Brian Walshe internet searches google history wife kids, court hearing arraignment
Internet history reveals that Ana Walshe amassed a $3 million property portfolio that her husband Brian was keen to inherit.
At the time of her disappearance, Ana Walshe had amassed a property portfolio worth $2.8 million, which, according to her husband's internet search history, he was eager to acquire.
Brian Walshe was charged with the murder of his wife this week, and at his arraignment in Quincy District Court in Massachusetts on Wednesday, it was revealed that he had, among other revealing searches, Googled "how long for someone to be missing to inherit."
Brian has pled not guilty to the murder of his wife, but the evidence against him is increasing. According to rumors, the couple collected a collection of homes and rental properties jointly. However, according to public records examined by The Post, they were all in her name alone.
Since 2018, Ana, 39, was affiliated with eight properties in Washington, DC, Maryland, and Massachusetts, four of which she had sold and four of which she held at the time of her disappearance, with a total market value of $2.8 million.

In addition, Ana, who had three sons with Brian, all under the age of six, was the family breadwinner, dividing her time between Washington, D.C., where she worked as a property manager for the real estate conglomerate Tishman Speyer, and their home in California.
In the meantime, Brian was in house arrest after pleading guilty to federal fraud charges in 2021 for selling $80,000 worth of counterfeit Andy Warhol paintings on eBay.

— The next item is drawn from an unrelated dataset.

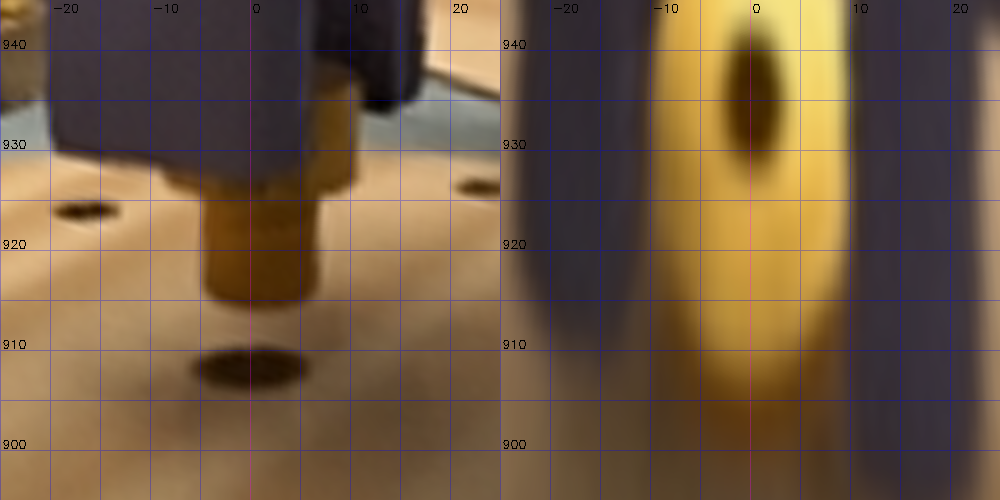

Friends of his deceased neurosurgeon father also accused him of stealing from his estate, but he insisted that he and his son were the sole legitimate heirs to his will.
Ana's real estate transactions continued until she vanished. Ana sold her apartment in Revere, Massachusetts, a suburb of Boston, on December 29, less than a week before her employer reported her as missing. In 2020, she purchased the property for $137,000; it was sold for $220,000, a gain of nearly fifty percent.
Mike and Mandi Silva, who had rented that apartment for four years, had previously told The Post that they felt rushed out of the home and that they had not been informed that it had been sold.
They had worked on the couple's homes and said that Ana "wore the pants in the family" while Brian "presented himself as an investor" but "would wear a robe in his house the entire time."

In March, the aspiring real estate magnate sold a million-dollar home in Massachusetts and purchased a comparable home in Washington, D.C.
In less than two months, the home she owned in Cohasset, Massachusetts, where she resided with her husband and children, sold for $1,385,000. The five-bedroom, four-bathroom home was purchased in 2020 for $800,000, according to public records.
The mother then purchased a $1.3 million mansion in the center of the Chevy Chase district in Washington, D.C. The residence contains four bedrooms, two full bathrooms, two half bathrooms, and a kitchen that has been recently refurbished. According to public records, she co-owns the home with an investor who is not her husband.
Walshe also purchased a row house in Baltimore for $191,500 in September.
In 2020, she made a profit when she sold a home she purchased in 2018 for $510,000 in Marblehead, Massachusetts, north of Boston, for $840,100 in 2020. This $800,000 appeared to have been invested in the $800,000 Cohasset property she acquired in 2020 and sold last year.

She also had two investment homes in Lynn, Massachusetts, which she purchased in 2018 for a total of $135,000 and $139,900.
After Ana's death and Brian's incarceration, the future of her property interests is uncertain. Prosecutors painted a damning portrait of Brian in court on Wednesday, detailing how he had initially sought up divorce information for his wife.
During the court, Assistant District Attorney Lynn Beland alleged, "Instead of divorcing Ana Walshe, Brian Walshe is thought to have dismembered and dumped her body."
The criminal complaint against Brian, which was released on Wednesday, alleged in one count that he "assaulted and beat Ana Walshe with the intent to kill her, and by such assault and beating did kill and murder her."
On January 3, surveillance footage captured a man driving a Volvo matching Brian's description depositing heavy trash bags in dumpsters at apartment complexes in Brockton and Abington.
Beland claimed that by the time investigators were made aware of Ana's disappearance and inspected the dumpsters in question, the bags had already been transported and destroyed.

However, the same could not be stated about the garbage bags that Brian was believed to have discarded at his mother's apartment complex in Swampscott on January 5.
The bags were tracked to a waste transfer center in Peabody, north of Boston, by the police. In addition to the previously reported bloodstained carpet, hatchet, and hacksaw, Beland said that police officers discovered towels, slippers, tape, and a Tyvek suit identical to the one Brian purchased days prior.
In addition, the trash contained a Prada purse and Hunter boots that matched what Ana was reportedly wearing when she was last seen. In addition, a COVID-19 immunization card in her name was discovered.
DNA analysis of the objects, according to Beland, confirmed both Ana and Brian's genetic material on the bloodied slipper and the Tyvek suit.
Walshe is now being charged with improper transportation of a body in connection with his missing wife. On Wednesday, he was ordered held without bail.